88. Вот тебе, Эмилиан, и вся причина, по которой брачный контракт между мной и Пудентиллой был подписан не в городе, а в загородной вилле: чтобы не нужно было снова бросать на ветер пятьдесят тысяч сестерциев и обедать вместе с тобой или у тебя. Подходящая причина?
   Меня удивляет, однако, что ты испытываешь такое отвращение к вилле, сам по большей части живя в деревне. По крайней мере, закон Юлия о порядке заключения браков [316] нигде не содержит запрещения такого рода: «пусть никто не вступает в брак на вилле». Мало того, если хочешь знать, для будущего потомства – куда большая удача, если брак совершается на вилле, а не в городе, на тучной почве, а не в бесплодном месте, на зеленой траве поля, а не на камне площади. Пусть будущая мать выходит замуж, сама покоясь на материнской груди, среди спелых хлебов, на плодородной пашне. Пусть возлежит она под брачным вязом, на лоне матери-земли, среди побегов травы, отростков виноградной лозы и молодых деревьев. Здесь более всего уместен этот стих, который так часто повторяют в комедиях:
 
«Чтоб, лоно матери вспахав, детей родить» [317].
 
   Еще предкам римлян, Квинтиям [318], Серранам [319] и многим другим, им подобным, предлагали в полях принять не только жен, но даже консульства и диктатуры. На этом месте, откуда открываются такие блестящие перспективы, я останавливаюсь, чтобы, восхваляя деревню, не оказать тебе, Эмилиан, услуги.
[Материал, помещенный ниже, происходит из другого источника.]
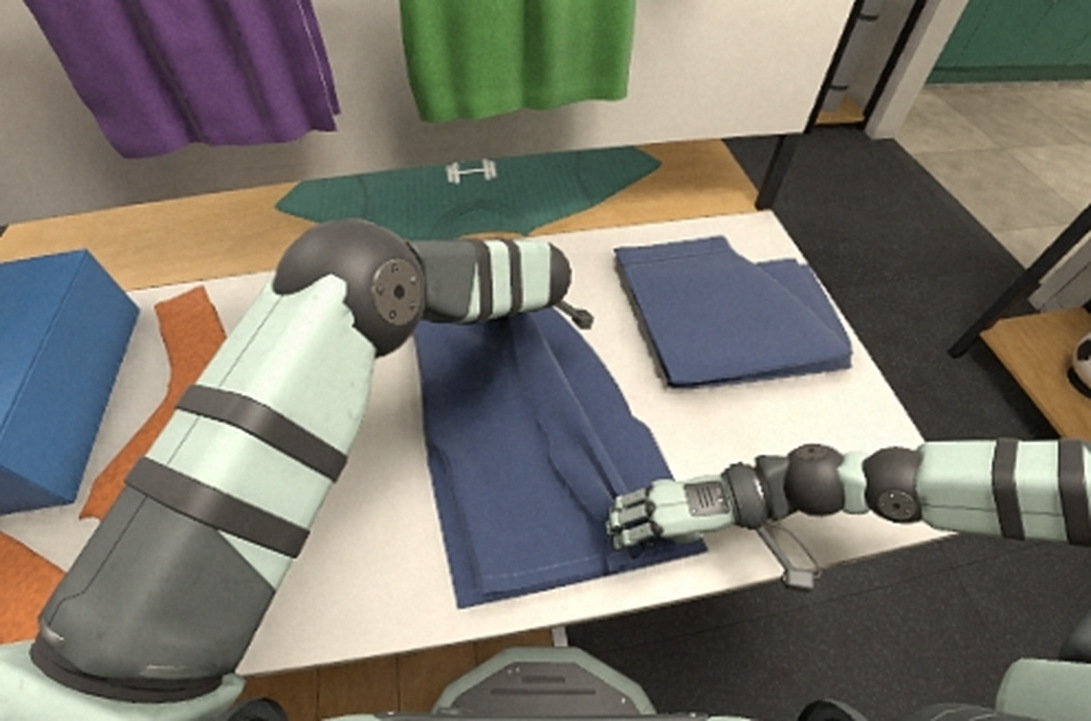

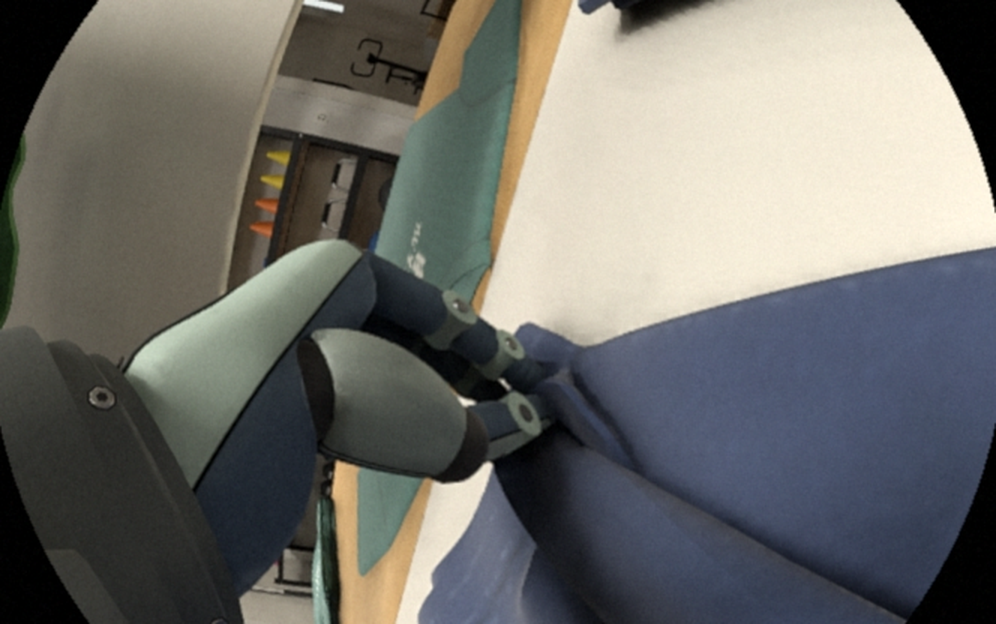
   89. Далее ты с такой наглостью лгал о возрасте Пудентиллы, что заявил даже: «Она вышла замуж шестидесяти лет отроду». На это я отвечу тебе очень кратко, потому что в столь очевидном деле нет нужды рассуждать подробнее.
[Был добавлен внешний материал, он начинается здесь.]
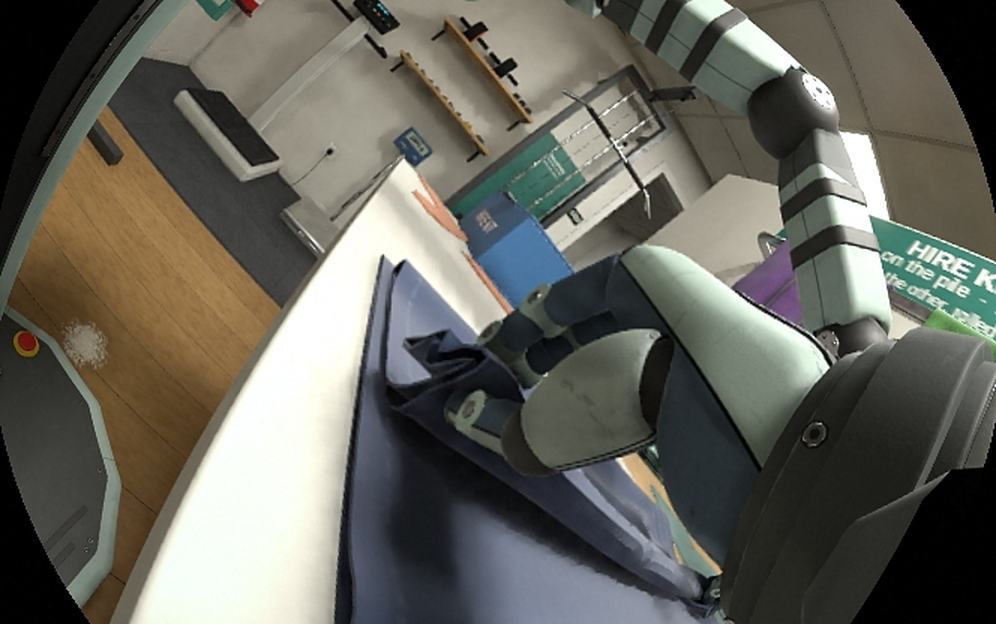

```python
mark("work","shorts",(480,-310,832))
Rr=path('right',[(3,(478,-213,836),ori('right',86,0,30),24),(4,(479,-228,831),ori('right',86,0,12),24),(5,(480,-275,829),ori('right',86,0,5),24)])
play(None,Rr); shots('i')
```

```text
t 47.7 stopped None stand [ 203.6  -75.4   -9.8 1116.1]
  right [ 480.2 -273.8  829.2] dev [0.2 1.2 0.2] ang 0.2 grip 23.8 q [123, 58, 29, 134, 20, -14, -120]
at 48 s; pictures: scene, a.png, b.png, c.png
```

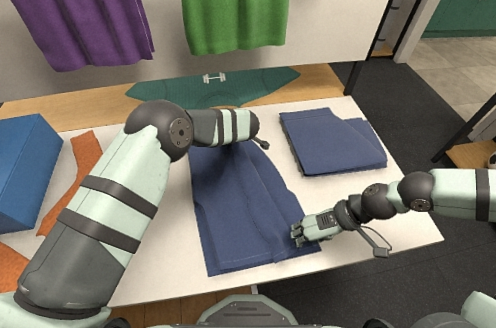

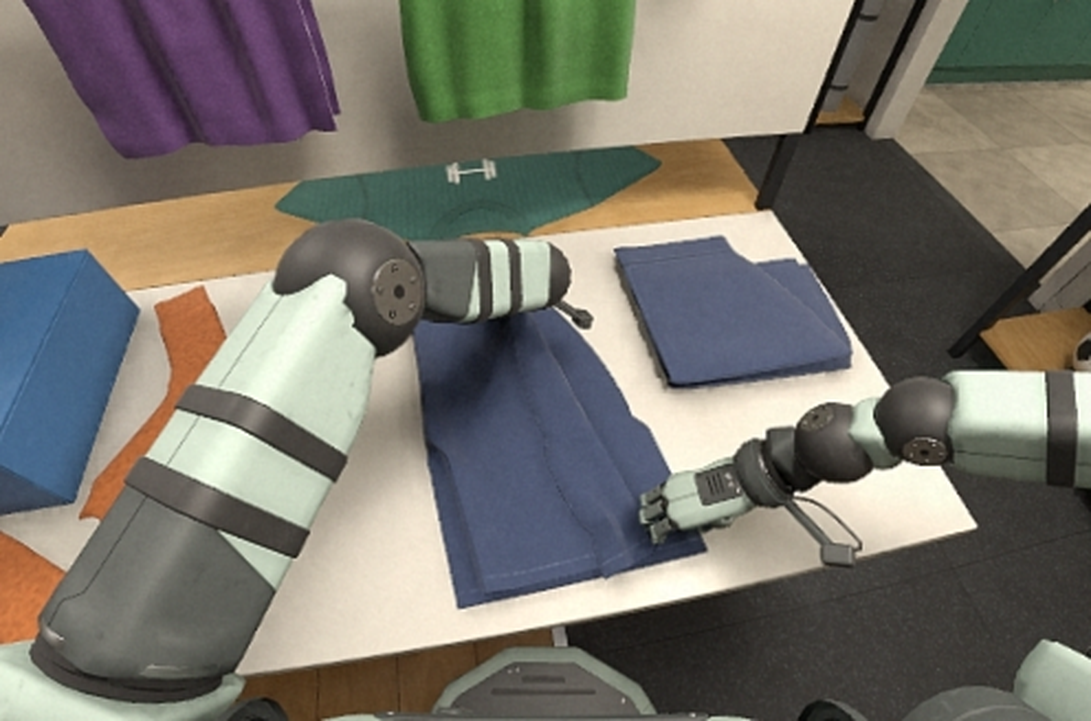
   Отец Пудентиллы, по общему правилу, сделал заявление о рождении дочери [320]. Касающиеся этого документы частью хранятся в архиве, частью – дома, вот их уже подносят тебе [321] к самому носу. Передай-ка Эмилиану эти документы. Пусть осмотрит нить, узнает приложенные печати, прочтет имена консулов и подсчитает те шестьдесят лет, которыми он наделил Пудентиллу. Пусть он согласится на пятьдесят пять лет: соврал, мол, на пятилетие. Этого еще мало, я буду щедрее: ведь сам он широким жестом подарил Пудентилле много лет, вот и я, в свою очередь, верну десять лет. Мезенций вместе с Улиссом просчитались… [322] Пусть же он, по крайней мере, докажет, что ей пятьдесят лет. О чем говорить? Действуя на манер квадруплатора [323], я дважды удвою пятилетие и сразу сброшу двадцать лет. Прикажи, Максим, сосчитать число консульств. Ты обнаружишь, если не ошибаюсь, что Пудентилле сейчас немногим больше сорока лет. Какой наглый и чудовищный обман! Какая ложь, заслуживающая двадцатилетней ссылки в наказание! Ты соврал на целую половину, Эмилиан, и нагло называешь число в полтора раза большее, чем настоящее. Если бы ты сказал тридцать вместо десяти, могло бы еще казаться, что ты спутал счетные движения и раздвинул те пальцы, которые должны были бы составить круг [324]. Но раз речь идет о сорока и если ты увеличиваешь на половину те самые сорок, что по сравнению с другими числами обозначаются очень просто – ладонью с вытянутыми пальцами, то не может быть, чтобы ты спутал движения пальцев. Разве только, полагая, что Пудентилле тридцать лет, ты сосчитал за эти годы всех консулов, – ведь их ежегодно бывает два.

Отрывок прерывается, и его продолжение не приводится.